New Media Producer: Brad Maglinger
Seven-month-old Abigail Phelps doesn't make it easy for the doctor to check her ears. She's just getting over an infection.
"What we usually see is an eardrum that pops out at you," says Dr. Tim Corba. "It can be red, it can be dull. It's not that clear eardrum that we like to see."
When the tiny tube that drains the middle ear becomes infected, it swells shut and traps fluid inside. Bacteria grow in the fluid, infecting the middle ear and triggering the production of thick pus. The pus presses on the eardrum, creating intense pain.
"The worst thing that we see and one of the most common things that we see in children with recurrent ear infections or one that is prolonged is a delay in their speech or delay in their hearing because they have the fluid behind the eardrum," Dr. Corba says.
To lessen this fluid, doctors can insert a tiny tube in the eardrum. The tube allows air to get in and excess fluid to get out, reducing the chance of infection.
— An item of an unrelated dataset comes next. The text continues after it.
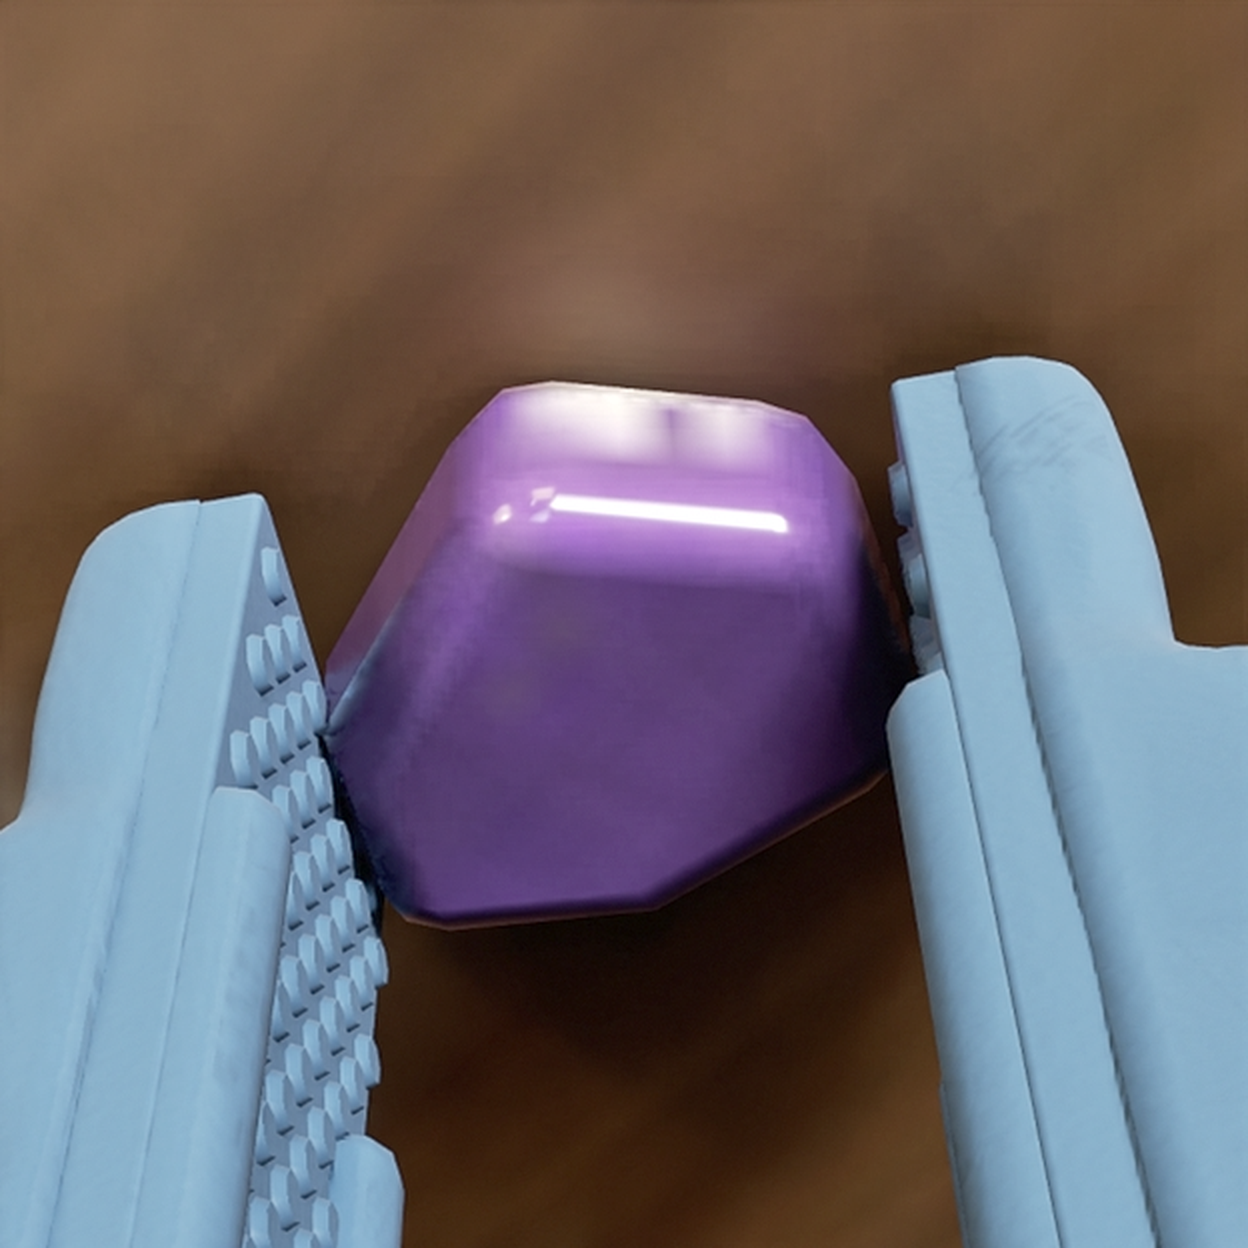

In time, the tube falls out on its own.
But most kids don't need tubes, just a course of antibiotics. If they catch a bug that's resistant to amoxicillan, they'll need stronger medication.
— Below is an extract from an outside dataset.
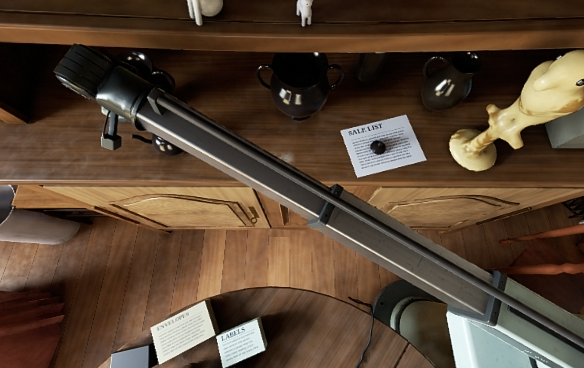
Ear infections can't be prevented entirely, but researchers are finding that some kids are more prone than others, especially if, "they're chronically exposed to smoke," says Dr. Corba. "Their parents smoke. Infants and toddlers who are on pacifiers, that is a risk factor. Children in daycare is another risk factor."
Fever, pulling on the ear, loss of hearing, irritability and not eating or sleeping well are all signs of an ear infection. The quicker you get baby to the doctor, the quicker she'll be smiling again.